Now the thing is, I'm not really saying I'm against helping others. All I'm saying is that I think a lot more people don't truly practice being humanitarians as much as they claim.

So rather that go through the motions of pretending I do, I just figure it is easier to be myself. Not that I hate the idea of lying. Some of my most memorable moments have been gained as the result of some big fat lie.

It is just at times I like the simpler life when I don't have to think that hard. It just makes things less complicated.

And for me that includes the fun times when I to do or buy. Ah, how sweet it is. The only thing that makes it even better is when I can take the receipt and put it on an expense account. That is really the times that brings tears to my eyes.

Friday, December 01, 2006

CHEERS

That's always sound advice. But how come it always seems to come from somebody who doesn't have a reason to need to be cheered up?

It generally seems to be some clown sitting there having a good day while you stuck with your head up your butt. Oh yeah, don't you just love with that happens?

No, I don't like it either. Encouraging is not the word I would use to describe how such people make me feel. That kind of encouragement is to me more like a person boasting.

Very subtly what they are implying is that if you weren't such a dufus you wouldn't have that problem. Only they are smiling and claiming they are just trying to make you feel better.

Personally, I never feel better after they do that personally. I always end up feeling mad. Of course I have my own ideas on how to deal with such forms of cheering up.

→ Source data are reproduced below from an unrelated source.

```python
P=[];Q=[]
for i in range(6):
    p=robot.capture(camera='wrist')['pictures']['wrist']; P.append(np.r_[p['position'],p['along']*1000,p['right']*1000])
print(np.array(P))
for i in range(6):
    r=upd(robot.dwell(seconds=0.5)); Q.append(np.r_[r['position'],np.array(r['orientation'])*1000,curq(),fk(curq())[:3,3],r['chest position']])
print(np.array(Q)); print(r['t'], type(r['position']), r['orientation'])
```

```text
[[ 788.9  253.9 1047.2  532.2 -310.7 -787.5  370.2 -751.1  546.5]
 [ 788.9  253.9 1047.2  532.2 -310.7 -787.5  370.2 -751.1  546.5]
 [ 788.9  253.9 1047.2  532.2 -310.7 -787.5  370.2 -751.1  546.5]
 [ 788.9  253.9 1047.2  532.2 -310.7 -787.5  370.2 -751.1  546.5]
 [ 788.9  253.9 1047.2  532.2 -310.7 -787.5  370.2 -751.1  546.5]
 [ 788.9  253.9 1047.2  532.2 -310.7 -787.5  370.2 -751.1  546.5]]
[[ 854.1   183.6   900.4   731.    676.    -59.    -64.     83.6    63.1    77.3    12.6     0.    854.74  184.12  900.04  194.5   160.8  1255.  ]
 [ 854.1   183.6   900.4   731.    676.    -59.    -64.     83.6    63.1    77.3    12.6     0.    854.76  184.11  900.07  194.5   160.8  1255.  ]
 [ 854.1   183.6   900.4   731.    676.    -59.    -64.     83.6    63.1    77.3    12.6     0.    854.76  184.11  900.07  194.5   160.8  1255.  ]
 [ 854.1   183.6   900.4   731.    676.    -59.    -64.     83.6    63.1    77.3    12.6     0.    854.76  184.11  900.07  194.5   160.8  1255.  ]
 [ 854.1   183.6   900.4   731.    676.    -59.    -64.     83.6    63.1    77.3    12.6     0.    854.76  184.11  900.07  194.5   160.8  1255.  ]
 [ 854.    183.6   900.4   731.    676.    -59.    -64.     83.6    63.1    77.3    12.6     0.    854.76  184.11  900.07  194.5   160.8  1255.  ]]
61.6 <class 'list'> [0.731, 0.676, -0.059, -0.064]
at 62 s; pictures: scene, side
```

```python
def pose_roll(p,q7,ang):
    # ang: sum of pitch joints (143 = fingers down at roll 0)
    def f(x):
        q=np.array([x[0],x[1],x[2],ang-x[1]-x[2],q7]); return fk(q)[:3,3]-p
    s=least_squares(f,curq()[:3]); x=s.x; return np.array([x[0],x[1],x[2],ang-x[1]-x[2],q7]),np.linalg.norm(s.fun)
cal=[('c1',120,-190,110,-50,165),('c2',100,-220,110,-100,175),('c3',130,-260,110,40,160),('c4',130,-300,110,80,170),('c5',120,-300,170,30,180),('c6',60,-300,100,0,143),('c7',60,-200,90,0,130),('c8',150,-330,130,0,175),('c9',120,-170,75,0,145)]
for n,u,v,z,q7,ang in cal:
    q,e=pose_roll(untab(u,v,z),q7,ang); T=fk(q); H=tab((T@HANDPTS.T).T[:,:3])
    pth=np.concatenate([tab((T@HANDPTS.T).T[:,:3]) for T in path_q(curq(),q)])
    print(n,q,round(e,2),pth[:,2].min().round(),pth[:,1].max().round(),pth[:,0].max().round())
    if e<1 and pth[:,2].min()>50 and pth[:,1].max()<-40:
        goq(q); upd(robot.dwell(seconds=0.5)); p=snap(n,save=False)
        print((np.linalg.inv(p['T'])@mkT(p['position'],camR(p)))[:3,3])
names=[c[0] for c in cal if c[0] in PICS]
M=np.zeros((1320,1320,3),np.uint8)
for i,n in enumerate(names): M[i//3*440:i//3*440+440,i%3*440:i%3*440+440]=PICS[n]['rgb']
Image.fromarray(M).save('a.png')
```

And the good news some of them are most of the time legal. Well, as far as I know they are generally regarded as legal.

But in order to avoid the possibility of saying something I might get into trouble for, I think I will just mention that the prime goal in such situations is to end up being cheered up. Now in the accomplishment of that goal if you happen to have to make the other person feel like crap, that is a good thing. I just regard that as a perk.

The simplest way to achieve this from my point of view is to be sure I divert attention from my misery by recalling some time when that person was totally humiliated and miserable. Oh yeah, how sweet it is!

It can be tricky though if you don't happen to know of some situation where the person blew it big time. Then you sort of need to probe around with some small talk tell you get them comfortable enough to spill their guts.

Which I generally start by getting the person to talk about themselves. Most people think you are asking because you care or are genuinely interested.

I just use it as a means to catch them off guard and get some information about them. Then once they have confessed the moment I just pushed the conversation farther along that road.

Before you know it, the smile has left their face and they look miserable. Oh it is to savor as a precious moment.

After that I get to take my turn at cheering them up. If I work it right, they left and want to go crawl in some hole and I get to sit and feel so darn cheered up. Ah, those are the moments to cherish the most.